Tom Pirelli '65: Journeying With Youth


Alumni Profile: Tom Pirelli '65

By Pat Dubee '64

Originally published in the Summer/Fall 2021 edition of the Loyola Today

Tom Pirelli arrived at Loyola High School for Grade 9 after three years at Notre Dame Middle School in Rome and a one year stint at Marymount. Among his favourite memories of Loyola was when his senior football team won the city championship after an undefeated season. His not-so-favourite memory is when he accidentally launched a rocket he was building for the annual Montreal Science Fair competition....immediately beneath principal Fr. Ken Casey, SJ’s office! Needless to say, Fr. Casey was not pleased but couldn’t have been too upset because he arranged for Tom to reside in the newly constructed college dorms at Hingston Hall when Tom refused to return to NYC with his parents for his last year of high school.

Upon graduation from Loyola, Tom attended Princeton University where he majored in engineering and played rugby, a sport he enjoyed until he retired from the game at the age of 50.

After graduating from Princeton in 1969, Tom worked as an inventor and a computer programmer in Princeton, NJ for six years. During that time he invented the first electronic cash register and installed it in a local liquor store. Tom then relocated to Chicago to work for the American Hospital Supply Corporation. From 1981 to 1997, Tom was the Chairman and CEO of Enterprise Systems, Inc., a healthcare software firm based in Wheeling, IL that he founded in April, 1981.

Enterprise Systems was one of the first companies to offer personal computer business systems for use in hospitals, starting with Apple II computers, followed by IBM PCs. Enterprise was also the first company to integrate touch screens and bar code scanners for tracking hospital supplies with its innovative TouchScan product, with hospital installations starting in 1994.

In 1997 after selling his medical-software company to healthcare giant McKesson, Tom and his wife Jane, established the Arial Foundation, a private foundation dedicated to working with children, individuals with impairments and economically disadvantaged families. They continued the work of the Arial Foundation for 25 years.
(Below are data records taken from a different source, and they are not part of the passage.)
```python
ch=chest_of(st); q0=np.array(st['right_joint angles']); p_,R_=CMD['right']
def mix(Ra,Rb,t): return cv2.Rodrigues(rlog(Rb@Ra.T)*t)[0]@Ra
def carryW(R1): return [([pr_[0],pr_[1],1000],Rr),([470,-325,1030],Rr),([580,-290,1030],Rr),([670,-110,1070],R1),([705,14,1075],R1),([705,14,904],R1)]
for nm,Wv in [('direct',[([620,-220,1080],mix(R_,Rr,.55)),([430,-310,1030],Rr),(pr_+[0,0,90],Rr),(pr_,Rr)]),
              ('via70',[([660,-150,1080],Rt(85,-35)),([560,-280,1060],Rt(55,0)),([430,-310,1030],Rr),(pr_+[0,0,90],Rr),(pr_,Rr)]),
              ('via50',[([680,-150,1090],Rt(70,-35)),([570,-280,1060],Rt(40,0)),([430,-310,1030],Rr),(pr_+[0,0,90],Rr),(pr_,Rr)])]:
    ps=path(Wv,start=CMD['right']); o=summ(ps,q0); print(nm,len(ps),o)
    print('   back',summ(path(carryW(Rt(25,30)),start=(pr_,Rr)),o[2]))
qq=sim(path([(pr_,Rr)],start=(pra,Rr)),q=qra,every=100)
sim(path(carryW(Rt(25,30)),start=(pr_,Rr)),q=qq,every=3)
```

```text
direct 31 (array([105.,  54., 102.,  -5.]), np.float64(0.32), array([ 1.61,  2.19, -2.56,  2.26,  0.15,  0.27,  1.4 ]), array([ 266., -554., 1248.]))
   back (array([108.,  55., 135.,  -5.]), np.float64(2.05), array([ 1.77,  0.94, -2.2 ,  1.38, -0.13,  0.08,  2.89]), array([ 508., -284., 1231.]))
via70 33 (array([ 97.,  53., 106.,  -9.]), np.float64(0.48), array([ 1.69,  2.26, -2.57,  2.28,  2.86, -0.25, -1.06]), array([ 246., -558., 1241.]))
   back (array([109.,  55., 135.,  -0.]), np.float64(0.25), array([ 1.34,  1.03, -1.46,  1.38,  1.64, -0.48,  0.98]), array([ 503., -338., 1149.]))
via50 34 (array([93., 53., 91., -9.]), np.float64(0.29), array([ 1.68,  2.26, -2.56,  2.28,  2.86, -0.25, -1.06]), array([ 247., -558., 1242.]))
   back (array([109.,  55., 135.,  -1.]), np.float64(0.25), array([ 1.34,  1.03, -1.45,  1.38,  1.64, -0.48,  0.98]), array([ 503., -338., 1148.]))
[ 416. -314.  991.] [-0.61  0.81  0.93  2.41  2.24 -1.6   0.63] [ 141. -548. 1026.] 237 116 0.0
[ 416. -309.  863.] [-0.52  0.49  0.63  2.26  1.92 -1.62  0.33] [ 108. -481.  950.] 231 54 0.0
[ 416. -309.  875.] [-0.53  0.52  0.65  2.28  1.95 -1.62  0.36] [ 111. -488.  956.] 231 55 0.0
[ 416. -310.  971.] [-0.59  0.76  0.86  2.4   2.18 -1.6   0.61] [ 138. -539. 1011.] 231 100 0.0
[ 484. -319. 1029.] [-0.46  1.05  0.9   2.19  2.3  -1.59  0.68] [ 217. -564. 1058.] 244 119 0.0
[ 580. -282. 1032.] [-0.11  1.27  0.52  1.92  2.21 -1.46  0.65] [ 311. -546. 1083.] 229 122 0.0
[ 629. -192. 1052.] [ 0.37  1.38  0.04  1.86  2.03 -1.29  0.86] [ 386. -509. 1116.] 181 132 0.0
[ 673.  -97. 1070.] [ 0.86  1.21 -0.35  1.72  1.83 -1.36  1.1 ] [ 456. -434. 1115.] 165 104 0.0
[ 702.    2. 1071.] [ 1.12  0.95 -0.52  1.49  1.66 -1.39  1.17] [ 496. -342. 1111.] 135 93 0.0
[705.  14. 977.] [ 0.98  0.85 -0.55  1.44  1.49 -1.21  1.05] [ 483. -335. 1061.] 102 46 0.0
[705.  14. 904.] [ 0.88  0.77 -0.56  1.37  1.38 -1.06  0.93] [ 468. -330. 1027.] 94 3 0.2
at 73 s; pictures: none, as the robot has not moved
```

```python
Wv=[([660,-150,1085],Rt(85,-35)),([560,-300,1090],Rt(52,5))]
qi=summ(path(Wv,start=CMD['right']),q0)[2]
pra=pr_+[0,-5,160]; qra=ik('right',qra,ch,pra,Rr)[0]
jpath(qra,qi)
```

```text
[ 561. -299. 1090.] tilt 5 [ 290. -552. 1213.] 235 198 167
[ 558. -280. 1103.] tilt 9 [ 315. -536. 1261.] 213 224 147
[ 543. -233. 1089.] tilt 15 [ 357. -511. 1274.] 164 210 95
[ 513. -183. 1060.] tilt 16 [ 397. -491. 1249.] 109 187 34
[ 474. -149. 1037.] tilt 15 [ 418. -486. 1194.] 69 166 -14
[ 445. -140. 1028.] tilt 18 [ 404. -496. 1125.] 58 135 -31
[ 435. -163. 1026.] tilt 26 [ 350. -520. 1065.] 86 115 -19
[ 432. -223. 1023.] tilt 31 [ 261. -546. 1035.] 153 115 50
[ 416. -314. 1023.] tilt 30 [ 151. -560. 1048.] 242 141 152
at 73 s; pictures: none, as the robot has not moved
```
When Tom served on the Advisory Board for the FIRST organization, he taught robotics classes, and sponsored robotics teams for middle school and high school students. Tom’s Arial Foundation sponsored the FIRST LEGO Robotics competition for the Chicago Public School system for two years, involving more than 1,000 middle school students in an educational, fun competition which Tom designed for their educational benefit and to show them that learning can be fun.

Loyola was also the beneficiary of Tom’s commitment to introducing students to robotics when he sponsored a FIRST robotics team, The Northern Knights. In 2006, the team won the international championship in Atlanta competing against over 1,200 schools. Today, the FIRST Robotics Club is more active than ever with students from Sacred Heart Academy having joined the team.

As a former football and rugby player, Tom recognized the importance of playing sports and has provided athletic fields for youngsters in underprivileged communities. He has built and donated four, full sized sports fields, used by youth rugby and other sports. Another area that Tom and Jane focussed upon was housing for the poor. They had spent time in Mexico with various organizations building homes and soon realized that there could be a far more efficient way to build those homes. Tom began thinking of creating easy-to-assemble interlocking metal wall panels that provided polyurethane insulation. Once convinced that this approach could work he then designed custom machinery that could produce the panels in assembly-line fashion in a facility near the construction site to provide jobs for the local economy.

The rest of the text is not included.